Here is test data with 2 individuals for polygons
dput(mtestpoly)
new("SpatialPolygonsDataFrame"
, data = structure(list(id = structure(1:2, .Label = c("F01001_1", "F07002_1"
), class = "factor"), area = c(1259.93082578125, 966.364499511719
)), .Names = c("id", "area"), row.names = c("F01001_1", "F07002_1"
), class = "data.frame")
, polygons = list(<S4 object of class structure("Polygons", package = "sp")>,
<S4 object of class structure("Polygons", package = "sp")>)
, plotOrder = 1:2
, bbox = structure(c(6619693.77161797, 1480549.31292137, 6625570.48348294,
1485861.5586371), .Dim = c(2L, 2L), .Dimnames = list(c("x", "y"
), c("min", "max")))
, proj4string = new("CRS"
, projargs = NA_character_
dput(Rastwtest)
new("RasterStack"
, filename = ""
, layers = list(<S4 object of class structure("RasterLayer", package = "raster")>,
<S4 object of class structure("RasterLayer", package = "raster")>)
, title = character(0)
, extent = new("Extent"
, xmin = 1452505.6959799
, xmax = 1515444.7110552
, ymin = 6575235.1959799
, ymax = 6646756.8040201
)
, rotated = FALSE
, rotation = new(".Rotation"
, geotrans = numeric(0)
, transfun = function ()
NULL
)
, ncols = 176L
, nrows = 200L
, crs = new("CRS"
, projargs = NA_character_
)
, z = list()
, layernames = "Do not use the layernames slot (it is obsolete and will be removed)\nUse function 'names'"
)
Maybe I miss something , but I think you over complicated the problem.
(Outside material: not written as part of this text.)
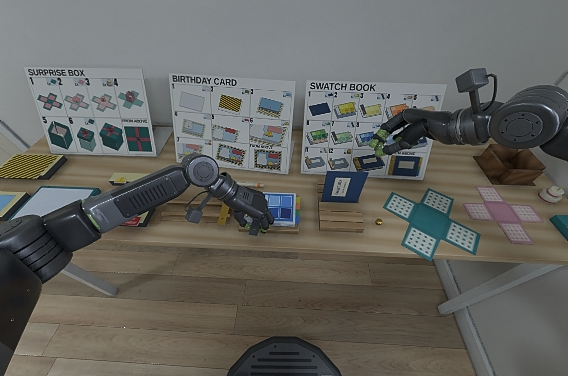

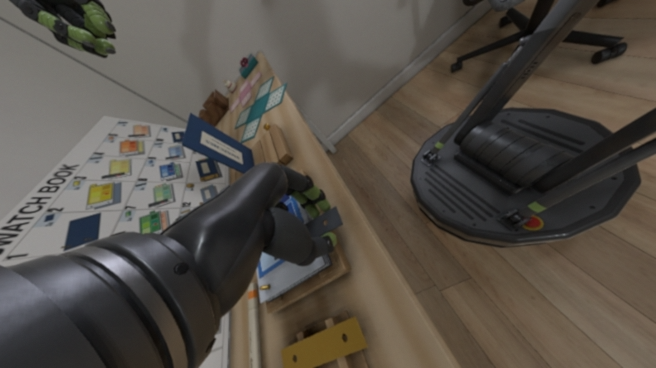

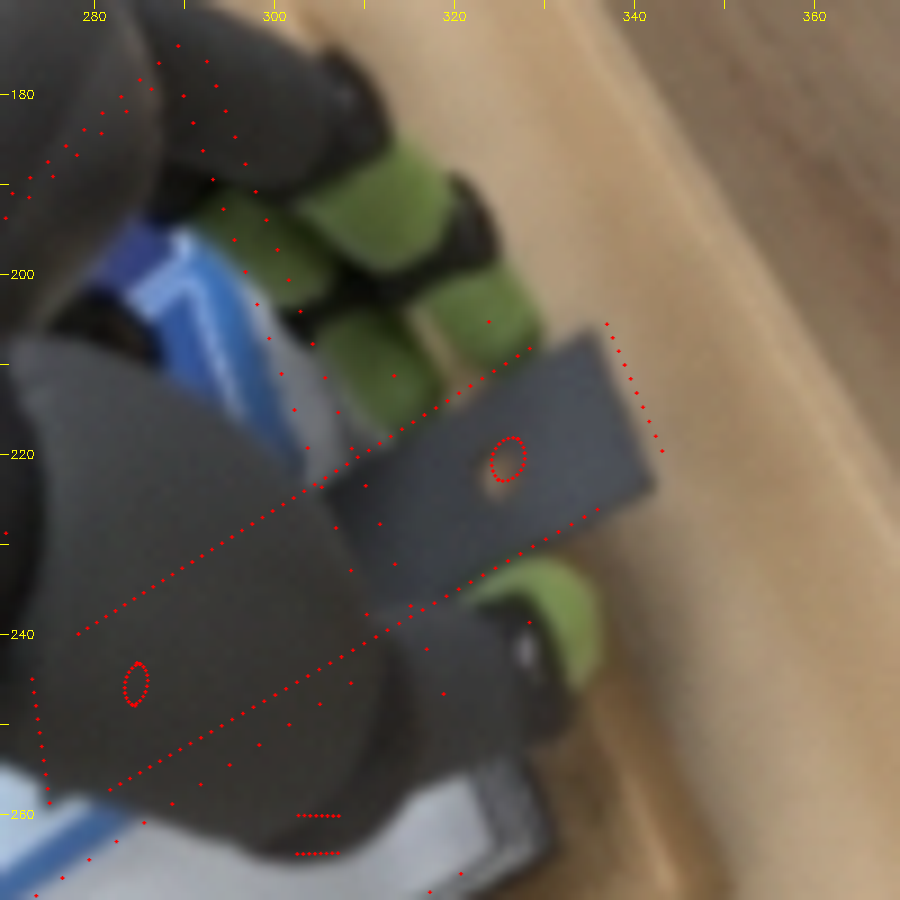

For me you have :
stack of raster : a list of raster : ss
a list of polygons of the same size as ss : polys
You need to apply extract for each pair(layer,poly) from (ss,polys)
sapply(1:nlayers(ss), function(i) {
m <- extract(ss[[i]],polys[i], method='bilinear', na.rm= T)[[1]]
d <- ifelse (!is.null(m) , sum(m)/length(m), NA)
d
})
Here an example of 2 legnths since you don't give a reproducible example :
## generate some data
library(raster)
cds1 <- rbind(c(-180,-20), c(-160,5), c(-60, 0), c(-160,-60), c(-180,-20))
cds2 <- rbind(c(80,0), c(100,60), c(120,0), c(120,-55), c(80,0))
## In your case you need something like SpatialPolygons(moose99kern)
polys <- SpatialPolygons(list(Polygons(list(Polygon(cds1)), 1),
Polygons(list(Polygon(cds2)), 2)))
r <- raster(ncol=36, nrow=18)
r[] <- 1:ncell(r)
r1 <- raster(ncol=36, nrow=18)
r1[] <- seq(-1,-2,length.out=ncell(r1))
ss <- stack(r,r1)
## density compute
sapply(1:nlayers(ss), function(i) {
## sum of values of the cells of a Raster ss[[i]] covered by the poly polys[i]
m <- extract(ss[[i]],polys[i], method='bilinear', na.rm= T)[[1]]
d <- ifelse (!is.null(m) , sum(m)/length(m), NA)
})
[1] 387.815789 -1.494714
When you are asking questions about R, always use simple reproducible examples, not your own data; unless perhaps what you want to do works for such an example, but not for your data, but then still show the example that works and the error message you are getting. You can typically start with the examples in the help files, as in below from ?extract
r <- raster(ncol=36, nrow=18)
r[] <- 1:ncell(r)
s <- stack(r, r*2)
cds1 <- rbind(c(-180,-20), c(-160,5), c(-60, 0), c(-160,-60), c(-180,-20))
cds2 <- rbind(c(80,0), c(100,60), c(120,0), c(120,-55), c(80,0))
polys <- SpatialPolygons(list(Polygons(list(Polygon(cds1)), 1),
Polygons(list(Polygon(cds2)), 2)))
v <- extract(s, polys, small=TRUE)
#cellnumbers for each polygon
sapply(v, NROW)
# mean for each polygon
sapply(v, function(x) apply(x, 2, mean, na.rm=T))
the functions in sapply need to be refined if some of your polgyons our outside of the raster (i.e. returning NULL, but the "small=TRUE" option should avoid problems with very small polygons inside the raster. Also note that there is no "method" argument when extracting with SpatialPolygon* objects.
Do not use a loop, unless to prevent memory problems if you have very many cells for each polygon.